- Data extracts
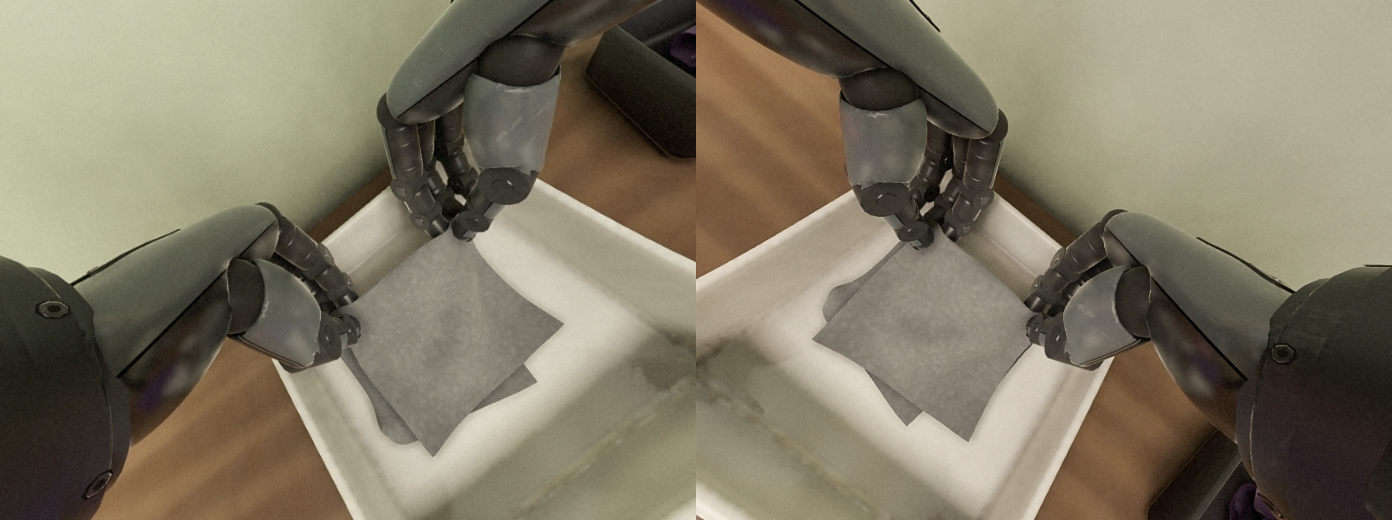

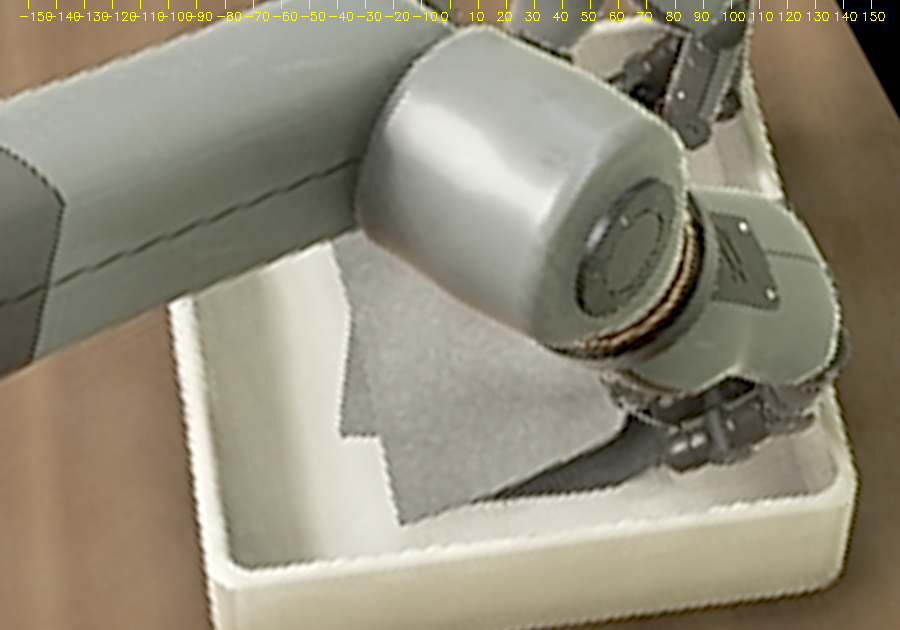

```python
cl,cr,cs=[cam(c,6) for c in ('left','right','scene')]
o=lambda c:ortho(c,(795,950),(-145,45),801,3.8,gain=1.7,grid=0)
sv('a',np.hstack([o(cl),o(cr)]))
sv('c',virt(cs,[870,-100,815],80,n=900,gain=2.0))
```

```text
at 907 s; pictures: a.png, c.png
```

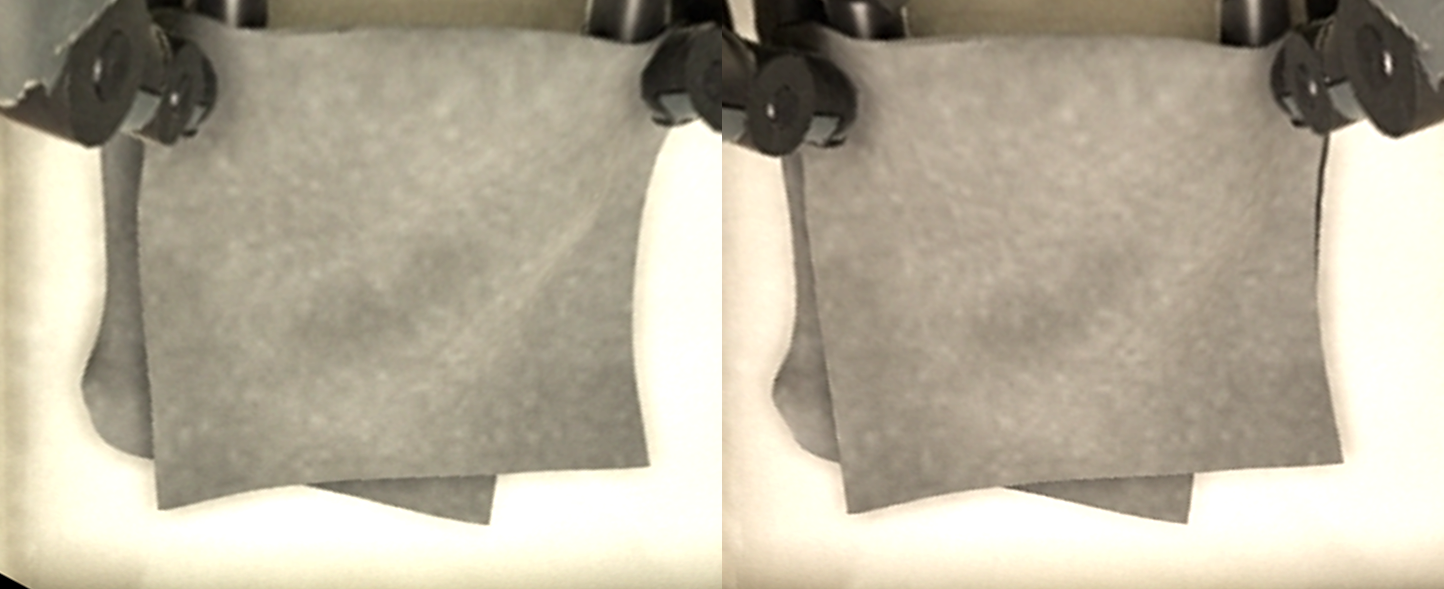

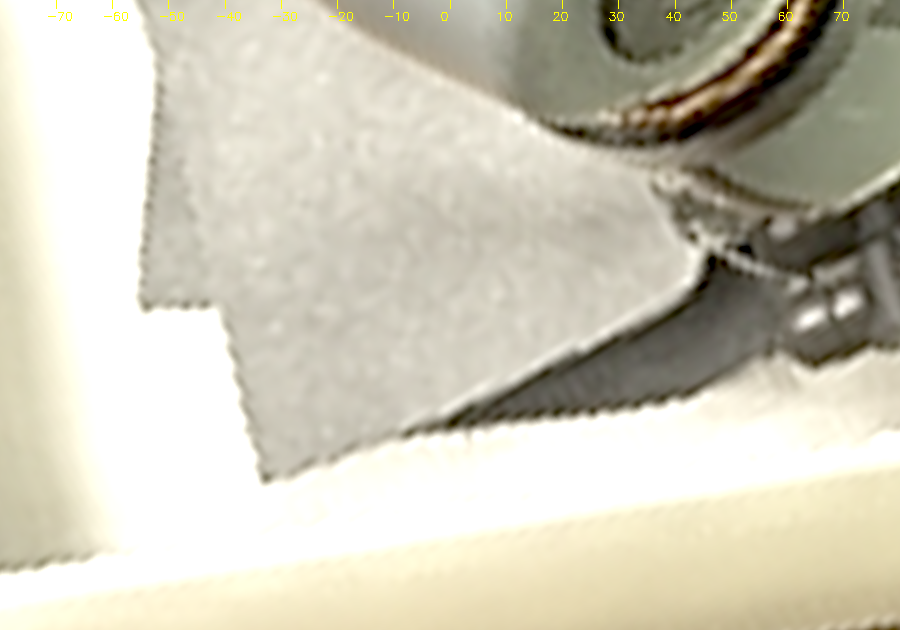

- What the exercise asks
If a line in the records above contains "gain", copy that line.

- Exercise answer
o=lambda c:ortho(c,(795,950),(-145,45),801,3.8,gain=1.7,grid=0)
sv('c',virt(cs,[870,-100,815],80,n=900,gain=2.0))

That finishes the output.